The Graduate Management Admission Council recently released its statistics for GMAT exams taken through June, 2010. According to the GMAC report, European MBA programs received 85,000 GMAT scores in the one-year period ending June 30, 2010, compared to about 45,000 in the year ending five years earlier. That 90% growth compares to global growth of just 30% in the number of times the GMAT was taken, over the same period.
Have that many more Europeans recently decided to apply to business school? Actually, nearly two-thirds of the scores sent to these schools came from applicants outside of Europe, with India and China leading the way. It seems that the wave of Indian and Chinese applicants that hit the U.S. in the early and middle part of the last decade (and has since softened a bit) is now washing over Europe.
At the same time, the percentage of European test takers who send their GMAT scores to U.S. schools is declining. In the one-year period ending on June 30, just 37% of GMAT examinees in Europe sent their scores to American MBA programs, compared to more than 60% a decade ago.

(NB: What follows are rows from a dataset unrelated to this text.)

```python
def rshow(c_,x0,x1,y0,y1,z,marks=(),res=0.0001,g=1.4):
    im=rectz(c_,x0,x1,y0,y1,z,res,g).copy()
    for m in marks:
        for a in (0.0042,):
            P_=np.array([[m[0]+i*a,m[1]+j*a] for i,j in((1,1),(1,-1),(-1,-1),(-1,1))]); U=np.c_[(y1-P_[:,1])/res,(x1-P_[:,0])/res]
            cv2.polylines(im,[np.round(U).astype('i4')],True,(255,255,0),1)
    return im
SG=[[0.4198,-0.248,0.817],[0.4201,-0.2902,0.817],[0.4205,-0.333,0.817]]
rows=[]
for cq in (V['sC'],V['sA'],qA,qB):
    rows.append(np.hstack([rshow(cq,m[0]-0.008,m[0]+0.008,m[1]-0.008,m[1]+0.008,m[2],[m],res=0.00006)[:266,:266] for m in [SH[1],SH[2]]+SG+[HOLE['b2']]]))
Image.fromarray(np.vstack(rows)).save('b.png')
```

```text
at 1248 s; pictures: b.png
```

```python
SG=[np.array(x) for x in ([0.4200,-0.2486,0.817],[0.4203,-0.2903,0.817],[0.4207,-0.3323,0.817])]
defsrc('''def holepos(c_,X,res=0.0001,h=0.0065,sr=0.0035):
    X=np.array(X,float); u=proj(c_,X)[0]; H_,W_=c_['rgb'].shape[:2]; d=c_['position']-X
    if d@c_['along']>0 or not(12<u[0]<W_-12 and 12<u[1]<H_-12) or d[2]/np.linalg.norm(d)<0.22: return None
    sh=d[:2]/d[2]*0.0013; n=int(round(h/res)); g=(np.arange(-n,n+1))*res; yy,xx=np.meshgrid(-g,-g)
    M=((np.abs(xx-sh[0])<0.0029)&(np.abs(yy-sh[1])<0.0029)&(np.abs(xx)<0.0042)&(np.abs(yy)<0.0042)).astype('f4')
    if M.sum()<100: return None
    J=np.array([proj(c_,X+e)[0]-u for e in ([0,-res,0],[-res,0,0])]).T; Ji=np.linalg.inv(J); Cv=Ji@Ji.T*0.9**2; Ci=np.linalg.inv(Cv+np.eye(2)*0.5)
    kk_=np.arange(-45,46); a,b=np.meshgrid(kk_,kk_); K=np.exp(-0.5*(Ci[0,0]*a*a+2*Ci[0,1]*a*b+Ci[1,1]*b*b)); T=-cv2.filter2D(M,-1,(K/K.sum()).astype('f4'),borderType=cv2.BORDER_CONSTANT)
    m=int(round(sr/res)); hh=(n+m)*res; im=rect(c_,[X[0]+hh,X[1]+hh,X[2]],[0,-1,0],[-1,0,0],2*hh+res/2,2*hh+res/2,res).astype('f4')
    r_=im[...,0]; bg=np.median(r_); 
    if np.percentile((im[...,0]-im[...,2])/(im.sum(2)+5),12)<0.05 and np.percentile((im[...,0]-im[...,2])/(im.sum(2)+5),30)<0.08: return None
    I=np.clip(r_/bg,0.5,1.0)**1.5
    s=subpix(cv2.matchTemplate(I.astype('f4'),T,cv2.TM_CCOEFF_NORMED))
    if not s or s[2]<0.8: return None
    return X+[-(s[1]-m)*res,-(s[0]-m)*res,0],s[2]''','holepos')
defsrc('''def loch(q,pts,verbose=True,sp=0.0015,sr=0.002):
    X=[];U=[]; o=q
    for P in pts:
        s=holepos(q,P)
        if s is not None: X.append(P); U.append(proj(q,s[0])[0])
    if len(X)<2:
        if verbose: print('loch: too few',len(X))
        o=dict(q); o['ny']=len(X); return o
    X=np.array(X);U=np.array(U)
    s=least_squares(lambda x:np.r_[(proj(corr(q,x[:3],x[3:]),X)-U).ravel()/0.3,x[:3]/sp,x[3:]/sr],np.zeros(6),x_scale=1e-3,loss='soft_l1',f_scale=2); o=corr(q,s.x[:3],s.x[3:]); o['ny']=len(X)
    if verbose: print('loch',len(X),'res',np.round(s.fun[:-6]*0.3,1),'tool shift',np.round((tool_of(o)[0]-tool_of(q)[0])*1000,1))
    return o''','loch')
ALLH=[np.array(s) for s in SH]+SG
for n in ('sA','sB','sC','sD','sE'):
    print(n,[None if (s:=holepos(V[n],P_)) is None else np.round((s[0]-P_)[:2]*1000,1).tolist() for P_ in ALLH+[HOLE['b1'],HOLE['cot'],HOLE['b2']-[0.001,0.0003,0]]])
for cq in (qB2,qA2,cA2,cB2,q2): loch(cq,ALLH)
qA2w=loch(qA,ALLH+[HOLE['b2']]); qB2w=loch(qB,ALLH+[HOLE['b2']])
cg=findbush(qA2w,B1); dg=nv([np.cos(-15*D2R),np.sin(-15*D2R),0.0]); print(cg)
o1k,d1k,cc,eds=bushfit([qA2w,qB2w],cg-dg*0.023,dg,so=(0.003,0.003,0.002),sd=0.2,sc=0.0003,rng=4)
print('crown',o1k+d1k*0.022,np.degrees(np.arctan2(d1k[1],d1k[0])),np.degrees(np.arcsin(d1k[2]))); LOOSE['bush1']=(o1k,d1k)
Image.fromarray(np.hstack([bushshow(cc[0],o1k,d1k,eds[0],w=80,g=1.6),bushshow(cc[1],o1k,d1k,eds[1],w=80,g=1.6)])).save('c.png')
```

Obviously, the pendulum is swinging away from U.S. schools right now, but why? GMAC offers one possible reason:
Because one-year programs dominate the European marketplace, they may be especially attractive to both students motivated to get the most they can for their money, time and energy, and those trying to time their studies strategically, [Alex Chisholm, GMAC senior research analyst,] said. Graduate school may have provided a safe harbor in the weak global economy for the past two years, but today a one-year program may offer more flexibility for jumping back into the job market as employment conditions gradually improve.
Is the increased appetite for one-year programs a signal of optimism in the market? Or is there something more permanent taking place, with one-year programs set to become a more widely considered alternative vs. two-year programs in the coming decade. Only time will tell, although we’ve seen the MBA pendulum swing back and forth enough to know that everything is a short-term trend until proven otherwise.
If you are targeting U.S. business schools this year, is this good news for you? Could your chances dramatically improve as the pendulum swings towards European schools and applicants lose interest in U.S. schools? (On the flip side, if you’re targeting European MBA programs, has your job suddenly gotten a lot harder?) As we’ve written before, the number of applicants affects your chances far less than you might think. You are still much better off being a great applicant applying to HBS along with 9,000 others than a good applicant competing against 8,000 others.
Yes, in a few “with everything else being the same” cases, it hurts to have more competition, but at the end of the day the things you can do to help your chances the most are the same: target the right schools, create a compelling application story, max out your GMAT score, and submit terrific essays and letter of recommendation.